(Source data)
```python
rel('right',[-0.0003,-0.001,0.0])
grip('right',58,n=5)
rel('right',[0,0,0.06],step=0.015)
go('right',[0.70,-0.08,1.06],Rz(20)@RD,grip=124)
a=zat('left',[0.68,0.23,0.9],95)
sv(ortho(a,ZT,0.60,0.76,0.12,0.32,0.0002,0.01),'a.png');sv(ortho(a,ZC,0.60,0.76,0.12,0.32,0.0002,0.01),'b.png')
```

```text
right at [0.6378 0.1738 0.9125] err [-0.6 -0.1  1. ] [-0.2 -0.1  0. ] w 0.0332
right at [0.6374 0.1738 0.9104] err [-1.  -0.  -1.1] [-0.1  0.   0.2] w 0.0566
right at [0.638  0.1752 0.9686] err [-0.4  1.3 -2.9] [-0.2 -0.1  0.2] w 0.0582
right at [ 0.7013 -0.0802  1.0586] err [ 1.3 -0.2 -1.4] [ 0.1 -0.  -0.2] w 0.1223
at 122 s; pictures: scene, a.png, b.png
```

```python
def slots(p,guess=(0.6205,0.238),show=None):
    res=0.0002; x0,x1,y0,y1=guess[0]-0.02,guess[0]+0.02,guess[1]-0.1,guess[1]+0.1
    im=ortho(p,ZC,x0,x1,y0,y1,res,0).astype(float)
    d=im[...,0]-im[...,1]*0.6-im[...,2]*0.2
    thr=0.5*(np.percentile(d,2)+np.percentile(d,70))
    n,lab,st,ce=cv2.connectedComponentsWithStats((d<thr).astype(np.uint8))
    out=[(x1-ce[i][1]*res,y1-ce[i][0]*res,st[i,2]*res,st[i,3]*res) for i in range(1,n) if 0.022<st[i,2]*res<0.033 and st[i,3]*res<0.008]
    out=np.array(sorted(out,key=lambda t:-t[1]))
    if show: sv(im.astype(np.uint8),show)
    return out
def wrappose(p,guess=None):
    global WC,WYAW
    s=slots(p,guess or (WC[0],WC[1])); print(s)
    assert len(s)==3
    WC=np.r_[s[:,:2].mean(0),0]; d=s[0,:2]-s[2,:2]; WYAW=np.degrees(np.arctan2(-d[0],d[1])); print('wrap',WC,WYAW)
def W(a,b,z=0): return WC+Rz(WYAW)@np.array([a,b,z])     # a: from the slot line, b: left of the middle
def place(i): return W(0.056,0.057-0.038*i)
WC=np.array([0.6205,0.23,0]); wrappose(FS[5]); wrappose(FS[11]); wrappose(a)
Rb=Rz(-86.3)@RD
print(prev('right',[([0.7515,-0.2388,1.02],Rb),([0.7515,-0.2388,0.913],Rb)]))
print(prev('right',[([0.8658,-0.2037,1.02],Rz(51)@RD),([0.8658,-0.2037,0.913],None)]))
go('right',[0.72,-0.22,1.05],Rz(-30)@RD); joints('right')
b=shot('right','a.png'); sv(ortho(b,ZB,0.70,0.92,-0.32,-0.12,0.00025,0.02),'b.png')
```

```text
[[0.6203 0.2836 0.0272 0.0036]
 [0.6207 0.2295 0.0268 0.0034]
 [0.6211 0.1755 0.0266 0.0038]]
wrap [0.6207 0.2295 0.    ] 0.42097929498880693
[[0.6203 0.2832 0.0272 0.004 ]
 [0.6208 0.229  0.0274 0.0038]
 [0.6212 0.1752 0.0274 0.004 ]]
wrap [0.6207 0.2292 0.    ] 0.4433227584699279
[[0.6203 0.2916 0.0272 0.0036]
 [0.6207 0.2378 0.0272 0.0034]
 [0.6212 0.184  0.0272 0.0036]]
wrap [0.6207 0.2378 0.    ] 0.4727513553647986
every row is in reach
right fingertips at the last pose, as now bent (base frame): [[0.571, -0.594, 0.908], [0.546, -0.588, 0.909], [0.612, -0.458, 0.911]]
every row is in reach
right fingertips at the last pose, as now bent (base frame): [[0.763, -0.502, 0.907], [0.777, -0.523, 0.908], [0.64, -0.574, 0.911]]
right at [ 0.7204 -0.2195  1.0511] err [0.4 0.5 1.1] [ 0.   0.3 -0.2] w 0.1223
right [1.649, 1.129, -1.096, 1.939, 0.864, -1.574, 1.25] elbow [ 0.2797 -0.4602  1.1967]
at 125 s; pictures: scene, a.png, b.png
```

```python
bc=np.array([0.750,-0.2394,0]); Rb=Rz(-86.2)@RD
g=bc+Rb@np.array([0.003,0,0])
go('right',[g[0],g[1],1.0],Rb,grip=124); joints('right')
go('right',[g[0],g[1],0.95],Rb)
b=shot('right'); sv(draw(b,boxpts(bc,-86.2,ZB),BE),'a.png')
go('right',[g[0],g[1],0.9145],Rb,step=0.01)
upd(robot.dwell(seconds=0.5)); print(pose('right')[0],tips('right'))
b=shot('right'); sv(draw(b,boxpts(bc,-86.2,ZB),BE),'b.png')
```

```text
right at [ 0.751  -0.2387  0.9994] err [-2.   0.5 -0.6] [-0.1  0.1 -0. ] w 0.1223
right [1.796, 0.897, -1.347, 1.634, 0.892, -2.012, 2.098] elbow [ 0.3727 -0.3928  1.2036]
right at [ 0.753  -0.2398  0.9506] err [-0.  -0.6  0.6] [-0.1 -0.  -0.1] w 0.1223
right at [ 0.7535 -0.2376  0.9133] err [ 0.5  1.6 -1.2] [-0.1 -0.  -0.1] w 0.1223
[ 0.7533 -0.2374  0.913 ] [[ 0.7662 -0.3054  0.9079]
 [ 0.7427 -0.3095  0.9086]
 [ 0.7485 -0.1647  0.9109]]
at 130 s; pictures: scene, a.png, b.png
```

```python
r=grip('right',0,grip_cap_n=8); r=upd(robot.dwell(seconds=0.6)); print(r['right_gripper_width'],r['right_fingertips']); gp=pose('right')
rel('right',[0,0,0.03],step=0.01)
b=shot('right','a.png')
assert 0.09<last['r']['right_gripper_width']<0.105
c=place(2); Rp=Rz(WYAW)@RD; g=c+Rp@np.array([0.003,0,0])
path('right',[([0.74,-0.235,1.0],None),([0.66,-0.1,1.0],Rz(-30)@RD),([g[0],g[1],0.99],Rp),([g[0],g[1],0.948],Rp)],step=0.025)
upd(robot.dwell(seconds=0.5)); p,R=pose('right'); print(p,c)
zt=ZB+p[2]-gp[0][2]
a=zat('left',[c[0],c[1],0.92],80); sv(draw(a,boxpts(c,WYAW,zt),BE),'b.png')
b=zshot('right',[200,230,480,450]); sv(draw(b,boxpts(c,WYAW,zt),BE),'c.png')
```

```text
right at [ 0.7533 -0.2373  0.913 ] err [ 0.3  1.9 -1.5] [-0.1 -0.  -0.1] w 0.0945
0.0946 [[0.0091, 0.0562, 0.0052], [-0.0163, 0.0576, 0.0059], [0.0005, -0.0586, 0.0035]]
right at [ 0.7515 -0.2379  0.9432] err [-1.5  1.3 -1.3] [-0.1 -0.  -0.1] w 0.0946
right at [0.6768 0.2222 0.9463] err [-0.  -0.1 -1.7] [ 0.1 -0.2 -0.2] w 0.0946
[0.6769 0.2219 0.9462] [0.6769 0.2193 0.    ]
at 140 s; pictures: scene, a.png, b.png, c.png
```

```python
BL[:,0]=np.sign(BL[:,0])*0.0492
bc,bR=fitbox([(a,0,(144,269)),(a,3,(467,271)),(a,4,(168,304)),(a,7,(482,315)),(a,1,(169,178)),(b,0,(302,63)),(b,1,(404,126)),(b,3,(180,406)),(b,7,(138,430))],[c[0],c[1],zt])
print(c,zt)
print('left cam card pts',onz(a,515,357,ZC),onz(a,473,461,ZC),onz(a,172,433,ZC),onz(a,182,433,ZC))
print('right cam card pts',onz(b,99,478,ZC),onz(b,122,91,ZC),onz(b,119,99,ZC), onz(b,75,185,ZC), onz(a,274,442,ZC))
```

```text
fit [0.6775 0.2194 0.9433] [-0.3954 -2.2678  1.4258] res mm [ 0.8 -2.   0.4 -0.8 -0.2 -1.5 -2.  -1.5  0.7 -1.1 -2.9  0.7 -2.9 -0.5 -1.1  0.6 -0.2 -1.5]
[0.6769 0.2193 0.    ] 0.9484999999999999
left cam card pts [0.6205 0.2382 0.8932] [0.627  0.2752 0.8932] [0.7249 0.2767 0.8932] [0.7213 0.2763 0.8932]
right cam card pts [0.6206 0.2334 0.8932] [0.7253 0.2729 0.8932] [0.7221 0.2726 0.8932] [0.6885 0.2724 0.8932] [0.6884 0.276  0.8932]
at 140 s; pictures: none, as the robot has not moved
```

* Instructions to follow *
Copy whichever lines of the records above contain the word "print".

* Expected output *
    s=slots(p,guess or (WC[0],WC[1])); print(s)
    WC=np.r_[s[:,:2].mean(0),0]; d=s[0,:2]-s[2,:2]; WYAW=np.degrees(np.arctan2(-d[0],d[1])); print('wrap',WC,WYAW)
print(prev('right',[([0.7515,-0.2388,1.02],Rb),([0.7515,-0.2388,0.913],Rb)]))
print(prev('right',[([0.8658,-0.2037,1.02],Rz(51)@RD),([0.8658,-0.2037,0.913],None)]))
upd(robot.dwell(seconds=0.5)); print(pose('right')[0],tips('right'))
r=grip('right',0,grip_cap_n=8); r=upd(robot.dwell(seconds=0.6)); print(r['right_gripper_width'],r['right_fingertips']); gp=pose('right')
upd(robot.dwell(seconds=0.5)); p,R=pose('right'); print(p,c)
print(c,zt)
print('left cam card pts',onz(a,515,357,ZC),onz(a,473,461,ZC),onz(a,172,433,ZC),onz(a,182,433,ZC))
print('right cam card pts',onz(b,99,478,ZC),onz(b,122,91,ZC),onz(b,119,99,ZC), onz(b,75,185,ZC), onz(a,274,442,ZC))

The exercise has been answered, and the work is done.